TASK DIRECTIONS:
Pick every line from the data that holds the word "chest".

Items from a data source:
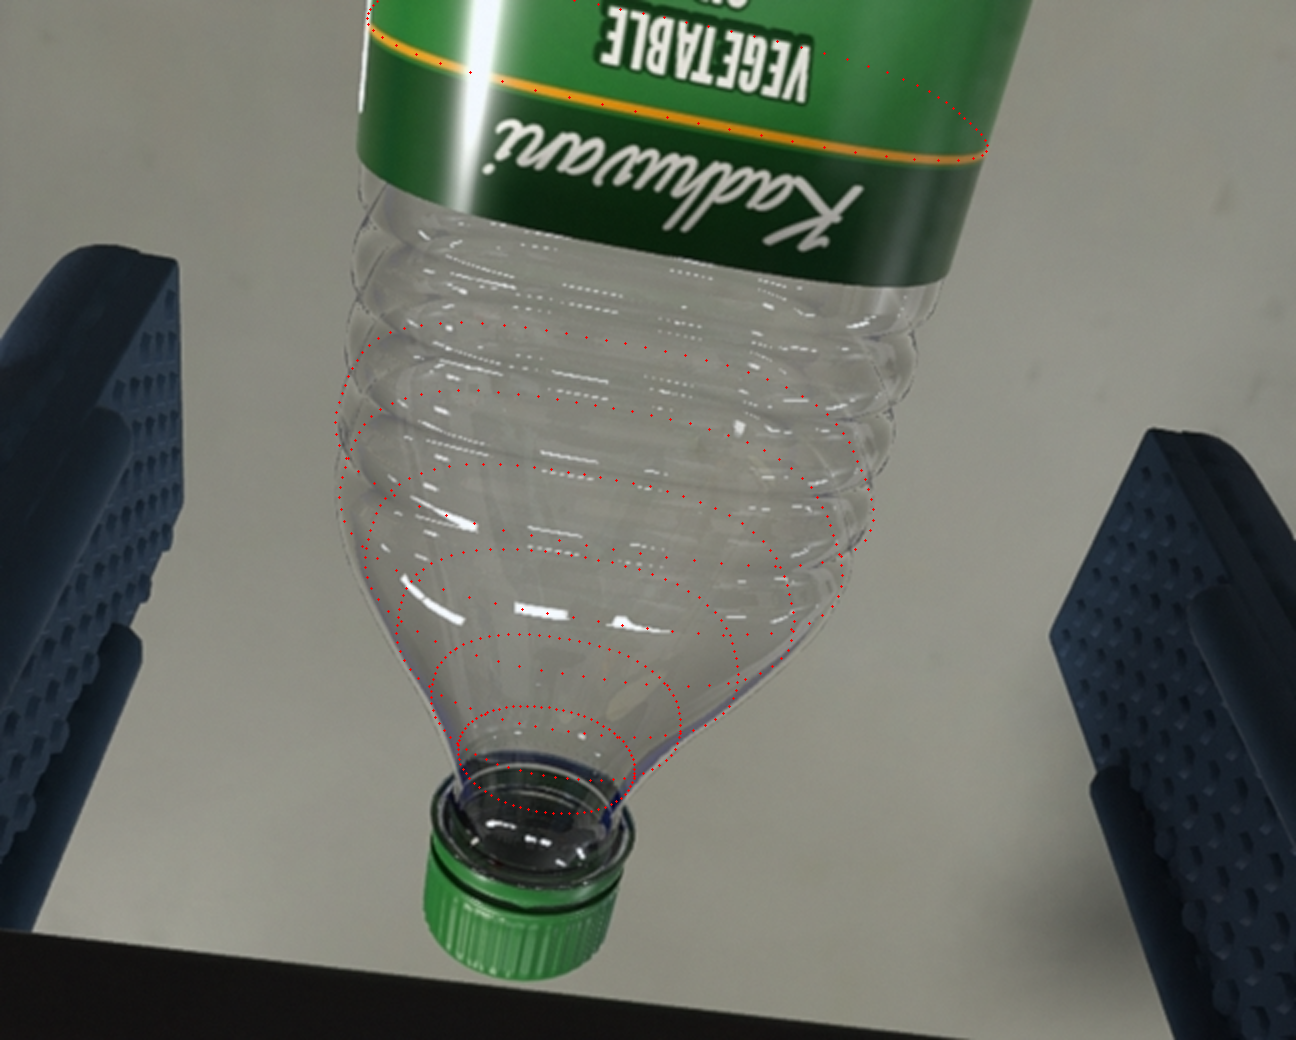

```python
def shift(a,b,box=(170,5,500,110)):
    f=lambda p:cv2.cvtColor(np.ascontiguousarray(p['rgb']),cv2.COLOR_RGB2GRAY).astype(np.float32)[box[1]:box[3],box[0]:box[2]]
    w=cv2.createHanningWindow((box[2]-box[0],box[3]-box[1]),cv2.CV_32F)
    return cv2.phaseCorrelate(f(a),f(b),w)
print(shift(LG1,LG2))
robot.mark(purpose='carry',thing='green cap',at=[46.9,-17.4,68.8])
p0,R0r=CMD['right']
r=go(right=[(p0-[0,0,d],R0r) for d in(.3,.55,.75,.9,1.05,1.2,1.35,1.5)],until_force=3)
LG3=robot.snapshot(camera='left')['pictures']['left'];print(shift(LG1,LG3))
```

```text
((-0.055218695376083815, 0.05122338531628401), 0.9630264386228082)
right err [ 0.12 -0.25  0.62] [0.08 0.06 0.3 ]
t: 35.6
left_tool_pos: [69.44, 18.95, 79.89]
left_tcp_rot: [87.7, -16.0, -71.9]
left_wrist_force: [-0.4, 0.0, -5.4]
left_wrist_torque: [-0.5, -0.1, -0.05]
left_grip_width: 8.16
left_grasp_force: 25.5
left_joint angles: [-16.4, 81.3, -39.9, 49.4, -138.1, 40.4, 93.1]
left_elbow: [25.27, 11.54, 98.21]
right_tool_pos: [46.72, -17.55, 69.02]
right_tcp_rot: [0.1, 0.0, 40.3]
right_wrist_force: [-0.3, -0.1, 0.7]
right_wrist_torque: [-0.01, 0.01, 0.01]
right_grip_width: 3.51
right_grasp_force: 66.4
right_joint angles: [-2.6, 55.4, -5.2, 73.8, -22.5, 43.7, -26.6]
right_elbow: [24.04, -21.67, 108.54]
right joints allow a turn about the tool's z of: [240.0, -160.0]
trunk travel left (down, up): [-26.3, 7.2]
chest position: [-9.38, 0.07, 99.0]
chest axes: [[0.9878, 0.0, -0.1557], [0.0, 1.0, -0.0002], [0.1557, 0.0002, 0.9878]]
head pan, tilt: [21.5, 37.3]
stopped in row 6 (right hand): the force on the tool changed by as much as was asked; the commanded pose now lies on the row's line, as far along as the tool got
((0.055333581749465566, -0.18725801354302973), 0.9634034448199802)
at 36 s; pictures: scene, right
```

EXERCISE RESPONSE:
chest position: [-9.38, 0.07, 99.0]
chest axes: [[0.9878, 0.0, -0.1557], [0.0, 1.0, -0.0002], [0.1557, 0.0002, 0.9878]]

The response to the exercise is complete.